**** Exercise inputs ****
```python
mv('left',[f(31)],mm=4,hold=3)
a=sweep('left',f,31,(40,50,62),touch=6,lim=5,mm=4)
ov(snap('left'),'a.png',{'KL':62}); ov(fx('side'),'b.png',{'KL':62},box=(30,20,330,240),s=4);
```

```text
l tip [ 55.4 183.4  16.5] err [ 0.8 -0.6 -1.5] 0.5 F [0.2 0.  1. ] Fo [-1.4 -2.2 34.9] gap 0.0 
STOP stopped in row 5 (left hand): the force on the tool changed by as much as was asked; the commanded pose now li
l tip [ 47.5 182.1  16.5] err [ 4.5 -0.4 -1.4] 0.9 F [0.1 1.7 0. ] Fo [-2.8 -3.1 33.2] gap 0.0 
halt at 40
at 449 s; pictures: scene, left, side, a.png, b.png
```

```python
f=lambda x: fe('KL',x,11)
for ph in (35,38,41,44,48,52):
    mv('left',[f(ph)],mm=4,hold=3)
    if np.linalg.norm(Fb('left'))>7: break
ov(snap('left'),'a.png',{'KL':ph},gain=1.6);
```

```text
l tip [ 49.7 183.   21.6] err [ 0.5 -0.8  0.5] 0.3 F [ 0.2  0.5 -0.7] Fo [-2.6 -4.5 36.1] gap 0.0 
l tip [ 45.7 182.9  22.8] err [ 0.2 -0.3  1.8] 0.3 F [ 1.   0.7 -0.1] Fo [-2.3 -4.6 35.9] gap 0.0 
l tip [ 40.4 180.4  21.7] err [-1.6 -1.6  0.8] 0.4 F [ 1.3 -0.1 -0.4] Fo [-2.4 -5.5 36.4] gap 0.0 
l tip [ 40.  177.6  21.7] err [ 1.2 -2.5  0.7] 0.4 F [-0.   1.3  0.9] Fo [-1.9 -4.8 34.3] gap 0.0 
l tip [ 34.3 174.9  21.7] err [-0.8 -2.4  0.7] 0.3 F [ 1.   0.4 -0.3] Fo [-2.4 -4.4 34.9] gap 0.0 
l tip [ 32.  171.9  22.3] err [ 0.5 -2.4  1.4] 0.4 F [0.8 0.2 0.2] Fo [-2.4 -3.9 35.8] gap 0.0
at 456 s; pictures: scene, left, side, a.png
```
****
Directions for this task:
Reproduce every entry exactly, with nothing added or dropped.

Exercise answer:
```python
mv('left',[f(31)],mm=4,hold=3)
a=sweep('left',f,31,(40,50,62),touch=6,lim=5,mm=4)
ov(snap('left'),'a.png',{'KL':62}); ov(fx('side'),'b.png',{'KL':62},box=(30,20,330,240),s=4);
```

```text
l tip [ 55.4 183.4  16.5] err [ 0.8 -0.6 -1.5] 0.5 F [0.2 0.  1. ] Fo [-1.4 -2.2 34.9] gap 0.0 
STOP stopped in row 5 (left hand): the force on the tool changed by as much as was asked; the commanded pose now li
l tip [ 47.5 182.1  16.5] err [ 4.5 -0.4 -1.4] 0.9 F [0.1 1.7 0. ] Fo [-2.8 -3.1 33.2] gap 0.0 
halt at 40
at 449 s; pictures: scene, left, side, a.png, b.png
```

```python
f=lambda x: fe('KL',x,11)
for ph in (35,38,41,44,48,52):
    mv('left',[f(ph)],mm=4,hold=3)
    if np.linalg.norm(Fb('left'))>7: break
ov(snap('left'),'a.png',{'KL':ph},gain=1.6);
```

```text
l tip [ 49.7 183.   21.6] err [ 0.5 -0.8  0.5] 0.3 F [ 0.2  0.5 -0.7] Fo [-2.6 -4.5 36.1] gap 0.0 
l tip [ 45.7 182.9  22.8] err [ 0.2 -0.3  1.8] 0.3 F [ 1.   0.7 -0.1] Fo [-2.3 -4.6 35.9] gap 0.0 
l tip [ 40.4 180.4  21.7] err [-1.6 -1.6  0.8] 0.4 F [ 1.3 -0.1 -0.4] Fo [-2.4 -5.5 36.4] gap 0.0 
l tip [ 40.  177.6  21.7] err [ 1.2 -2.5  0.7] 0.4 F [-0.   1.3  0.9] Fo [-1.9 -4.8 34.3] gap 0.0 
l tip [ 34.3 174.9  21.7] err [-0.8 -2.4  0.7] 0.3 F [ 1.   0.4 -0.3] Fo [-2.4 -4.4 34.9] gap 0.0 
l tip [ 32.  171.9  22.3] err [ 0.5 -2.4  1.4] 0.4 F [0.8 0.2 0.2] Fo [-2.4 -3.9 35.8] gap 0.0
at 456 s; pictures: scene, left, side, a.png
```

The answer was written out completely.